Rear Admiral (Ret’d) Chris Sutherland reflects on addiction & depression while in service. Photo – Matt Wocks, Wounded Warriors.

There were a lot of decorations on display the other morning in Ottawa. Some of those attending an annual breakfast I attended across the street at Parliament Hill on Monday, June 9, had more ribbons and military medals than I’d ever seen before.

But when the keynote speaker stepped to the lectern to address this largely military audience, he wore a plain business suit without a single decoration. Recently retired, Chris Sutherland could have worn his ceremonial navy uniform, displaying his rank as Rear Admiral and deputy commander of the entire Royal Canadian Navy (RCN). Instead, he just spoke.

“Good morning,” he said. “I’m a recovering addict, and I’ve struggled with mental illness, specifically depression.”

R/Adm Sutherland exhibiting pride, hiding trauma.

We could all read from the programs at the event – the 12th Annual Sam Sharpe Breakfast recognizing mental injuries from military service – that Sutherland had enjoyed a stellar RCN career. Trained at Kingston’s Royal Military College, deployed at sea aboard warships in NATO operations around the globe, and with years of service at National Defence Headquarters, the Directorate of Maritime Policy, and as base commander of CFB Halifax, Sutherland had given Canada 38 years of exemplary service.

At the beginning of his navy life (the 1980s), he told us this week, he didn’t use alcohol. He admitted that he often felt insecure and lacked confidence, until “I took my first drink, and all that disappeared. I felt this warm glow. I felt confident. And I chased that feeling for over 20 years.”

Sutherland noted that at its peak his addiction meant he might consume a full 26-ounce bottle of gin in a sitting.
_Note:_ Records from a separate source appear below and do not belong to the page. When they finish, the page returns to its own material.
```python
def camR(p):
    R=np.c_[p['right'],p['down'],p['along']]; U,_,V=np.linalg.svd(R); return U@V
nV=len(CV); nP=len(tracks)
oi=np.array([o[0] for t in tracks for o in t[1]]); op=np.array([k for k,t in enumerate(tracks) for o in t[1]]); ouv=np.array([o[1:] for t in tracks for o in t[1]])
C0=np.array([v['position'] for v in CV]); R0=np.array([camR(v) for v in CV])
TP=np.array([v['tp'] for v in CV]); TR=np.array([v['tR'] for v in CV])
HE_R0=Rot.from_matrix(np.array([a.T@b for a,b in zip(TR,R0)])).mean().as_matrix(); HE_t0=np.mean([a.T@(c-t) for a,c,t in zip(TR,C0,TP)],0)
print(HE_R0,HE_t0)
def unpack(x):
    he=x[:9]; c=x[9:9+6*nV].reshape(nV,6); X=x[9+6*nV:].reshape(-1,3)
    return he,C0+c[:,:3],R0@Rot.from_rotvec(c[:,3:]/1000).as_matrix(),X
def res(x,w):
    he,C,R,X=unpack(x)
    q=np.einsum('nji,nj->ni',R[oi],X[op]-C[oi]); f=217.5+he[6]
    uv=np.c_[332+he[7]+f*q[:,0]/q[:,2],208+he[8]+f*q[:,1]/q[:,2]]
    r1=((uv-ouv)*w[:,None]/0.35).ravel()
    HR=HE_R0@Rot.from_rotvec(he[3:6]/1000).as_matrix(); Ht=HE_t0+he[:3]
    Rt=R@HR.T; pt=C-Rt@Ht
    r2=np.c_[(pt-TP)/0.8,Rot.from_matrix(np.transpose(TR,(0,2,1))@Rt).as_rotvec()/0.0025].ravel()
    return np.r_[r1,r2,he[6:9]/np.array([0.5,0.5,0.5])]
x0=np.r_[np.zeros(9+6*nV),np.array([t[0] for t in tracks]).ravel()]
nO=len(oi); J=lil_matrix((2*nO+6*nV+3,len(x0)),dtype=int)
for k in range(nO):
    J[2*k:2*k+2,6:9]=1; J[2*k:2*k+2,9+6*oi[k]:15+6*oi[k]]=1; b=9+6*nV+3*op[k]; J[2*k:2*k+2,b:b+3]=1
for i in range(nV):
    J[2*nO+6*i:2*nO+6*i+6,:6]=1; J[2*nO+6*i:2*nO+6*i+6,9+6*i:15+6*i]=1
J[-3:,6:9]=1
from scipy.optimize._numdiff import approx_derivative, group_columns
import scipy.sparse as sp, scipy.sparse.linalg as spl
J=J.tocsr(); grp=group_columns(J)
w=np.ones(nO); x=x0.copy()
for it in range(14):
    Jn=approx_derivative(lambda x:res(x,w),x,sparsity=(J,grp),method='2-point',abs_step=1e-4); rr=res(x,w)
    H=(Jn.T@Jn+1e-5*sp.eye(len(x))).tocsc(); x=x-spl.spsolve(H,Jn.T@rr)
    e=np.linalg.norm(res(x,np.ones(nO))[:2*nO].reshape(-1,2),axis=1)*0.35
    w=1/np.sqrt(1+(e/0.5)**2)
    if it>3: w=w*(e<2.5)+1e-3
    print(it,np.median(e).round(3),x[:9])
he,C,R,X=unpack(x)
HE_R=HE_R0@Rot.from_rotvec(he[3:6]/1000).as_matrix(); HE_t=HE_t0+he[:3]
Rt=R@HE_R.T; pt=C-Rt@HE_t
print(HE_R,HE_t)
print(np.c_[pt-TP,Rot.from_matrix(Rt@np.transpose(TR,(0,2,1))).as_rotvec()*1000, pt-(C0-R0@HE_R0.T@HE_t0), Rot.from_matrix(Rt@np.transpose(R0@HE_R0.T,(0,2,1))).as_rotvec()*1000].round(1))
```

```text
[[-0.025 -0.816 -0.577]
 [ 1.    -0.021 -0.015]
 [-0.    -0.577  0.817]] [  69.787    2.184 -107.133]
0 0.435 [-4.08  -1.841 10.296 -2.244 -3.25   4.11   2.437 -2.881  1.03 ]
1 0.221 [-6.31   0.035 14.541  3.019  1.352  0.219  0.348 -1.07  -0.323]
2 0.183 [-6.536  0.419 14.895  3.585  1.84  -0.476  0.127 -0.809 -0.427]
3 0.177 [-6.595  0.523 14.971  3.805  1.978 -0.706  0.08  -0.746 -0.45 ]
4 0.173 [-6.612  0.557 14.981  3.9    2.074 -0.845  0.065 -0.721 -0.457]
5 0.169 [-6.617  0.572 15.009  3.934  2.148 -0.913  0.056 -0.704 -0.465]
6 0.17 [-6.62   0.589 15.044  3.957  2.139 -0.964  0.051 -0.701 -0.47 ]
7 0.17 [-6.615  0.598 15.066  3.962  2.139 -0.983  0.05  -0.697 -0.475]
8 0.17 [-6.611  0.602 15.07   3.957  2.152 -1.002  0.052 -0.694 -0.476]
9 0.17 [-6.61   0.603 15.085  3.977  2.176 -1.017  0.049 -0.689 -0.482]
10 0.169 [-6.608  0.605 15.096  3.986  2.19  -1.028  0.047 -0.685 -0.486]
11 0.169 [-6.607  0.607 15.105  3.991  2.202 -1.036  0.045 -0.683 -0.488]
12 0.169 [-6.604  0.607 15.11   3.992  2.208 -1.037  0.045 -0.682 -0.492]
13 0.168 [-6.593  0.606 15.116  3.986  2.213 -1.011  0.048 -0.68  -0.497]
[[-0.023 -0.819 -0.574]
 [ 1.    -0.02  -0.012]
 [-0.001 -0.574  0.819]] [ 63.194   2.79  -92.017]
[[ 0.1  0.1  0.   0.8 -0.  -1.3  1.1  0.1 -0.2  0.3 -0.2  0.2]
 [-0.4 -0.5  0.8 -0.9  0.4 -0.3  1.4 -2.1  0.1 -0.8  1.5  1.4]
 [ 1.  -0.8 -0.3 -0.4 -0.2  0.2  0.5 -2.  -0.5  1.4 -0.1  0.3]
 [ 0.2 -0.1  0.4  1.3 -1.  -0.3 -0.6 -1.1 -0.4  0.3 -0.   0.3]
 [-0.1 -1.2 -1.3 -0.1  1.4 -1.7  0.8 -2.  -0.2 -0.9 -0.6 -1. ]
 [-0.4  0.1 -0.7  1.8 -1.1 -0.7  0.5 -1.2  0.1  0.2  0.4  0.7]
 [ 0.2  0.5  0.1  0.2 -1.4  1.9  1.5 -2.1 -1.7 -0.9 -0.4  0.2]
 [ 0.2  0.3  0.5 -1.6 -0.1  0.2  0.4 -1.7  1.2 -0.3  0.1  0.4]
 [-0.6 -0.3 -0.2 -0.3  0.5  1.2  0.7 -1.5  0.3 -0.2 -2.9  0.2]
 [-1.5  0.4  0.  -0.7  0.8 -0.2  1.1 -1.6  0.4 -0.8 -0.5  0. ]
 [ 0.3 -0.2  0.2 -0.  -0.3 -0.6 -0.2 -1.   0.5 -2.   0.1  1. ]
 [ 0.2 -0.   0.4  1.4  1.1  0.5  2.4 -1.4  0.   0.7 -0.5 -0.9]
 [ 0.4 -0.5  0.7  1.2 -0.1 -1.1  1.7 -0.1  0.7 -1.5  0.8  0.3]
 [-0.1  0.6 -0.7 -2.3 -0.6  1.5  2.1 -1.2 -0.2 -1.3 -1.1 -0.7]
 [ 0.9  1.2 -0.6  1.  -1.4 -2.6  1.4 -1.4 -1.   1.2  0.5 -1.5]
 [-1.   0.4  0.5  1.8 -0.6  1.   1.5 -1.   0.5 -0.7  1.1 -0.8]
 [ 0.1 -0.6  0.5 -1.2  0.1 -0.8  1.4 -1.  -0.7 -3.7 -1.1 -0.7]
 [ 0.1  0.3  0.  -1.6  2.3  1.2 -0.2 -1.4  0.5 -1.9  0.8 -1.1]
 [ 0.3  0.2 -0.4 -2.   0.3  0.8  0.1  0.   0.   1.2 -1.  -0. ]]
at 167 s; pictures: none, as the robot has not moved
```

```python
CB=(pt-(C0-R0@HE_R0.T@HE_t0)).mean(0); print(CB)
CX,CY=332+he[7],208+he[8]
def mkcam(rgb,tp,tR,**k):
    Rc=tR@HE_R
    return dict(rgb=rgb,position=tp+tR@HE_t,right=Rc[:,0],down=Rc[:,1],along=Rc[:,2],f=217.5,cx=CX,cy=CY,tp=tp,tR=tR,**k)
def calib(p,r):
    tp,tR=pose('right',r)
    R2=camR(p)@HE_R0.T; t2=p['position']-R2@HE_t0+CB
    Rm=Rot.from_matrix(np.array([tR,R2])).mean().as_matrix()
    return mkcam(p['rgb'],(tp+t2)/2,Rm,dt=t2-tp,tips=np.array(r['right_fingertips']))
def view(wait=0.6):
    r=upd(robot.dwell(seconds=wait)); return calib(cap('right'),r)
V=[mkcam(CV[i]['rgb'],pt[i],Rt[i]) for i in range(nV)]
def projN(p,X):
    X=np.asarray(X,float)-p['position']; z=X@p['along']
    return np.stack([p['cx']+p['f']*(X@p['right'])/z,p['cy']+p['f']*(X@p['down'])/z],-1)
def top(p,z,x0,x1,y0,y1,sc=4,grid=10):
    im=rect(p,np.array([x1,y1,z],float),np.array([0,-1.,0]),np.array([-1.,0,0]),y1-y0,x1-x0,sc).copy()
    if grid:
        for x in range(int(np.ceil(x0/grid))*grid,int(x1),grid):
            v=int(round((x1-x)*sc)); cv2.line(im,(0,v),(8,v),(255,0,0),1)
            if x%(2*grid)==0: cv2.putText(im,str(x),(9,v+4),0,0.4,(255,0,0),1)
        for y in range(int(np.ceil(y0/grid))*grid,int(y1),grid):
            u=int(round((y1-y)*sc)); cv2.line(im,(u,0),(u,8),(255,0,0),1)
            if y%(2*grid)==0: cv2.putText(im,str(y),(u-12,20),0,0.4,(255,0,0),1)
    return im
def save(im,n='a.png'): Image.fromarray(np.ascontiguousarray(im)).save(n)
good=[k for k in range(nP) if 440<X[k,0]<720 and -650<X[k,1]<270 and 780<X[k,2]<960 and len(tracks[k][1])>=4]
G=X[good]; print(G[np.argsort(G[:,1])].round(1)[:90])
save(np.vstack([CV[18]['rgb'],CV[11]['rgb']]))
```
But his periodic bouts of depression and the liquor proved to be a deadly combination. “After 74 days at sea (in post-9/11 operations in the Middle East), I tried suicide.”

L/Col Sam Sharpe, re-elected MP in Ontario County while fighting overseas.

Statistics compiled by the Canadian government show that between the years 2012 and 2021, 207 Canadian Armed Forces servicemen (average aged 34) took their own lives; during the same period 18 servicewomen killed themselves.

Nobody has assembled the suicide statistics associated with Sam Sharpe’s era. First elected to the House of Commons in 1908 and then responding to the Empire’s call for troops in the Great War, Sharpe, at age 35, petitioned Ottawa to mobilize a local battalion.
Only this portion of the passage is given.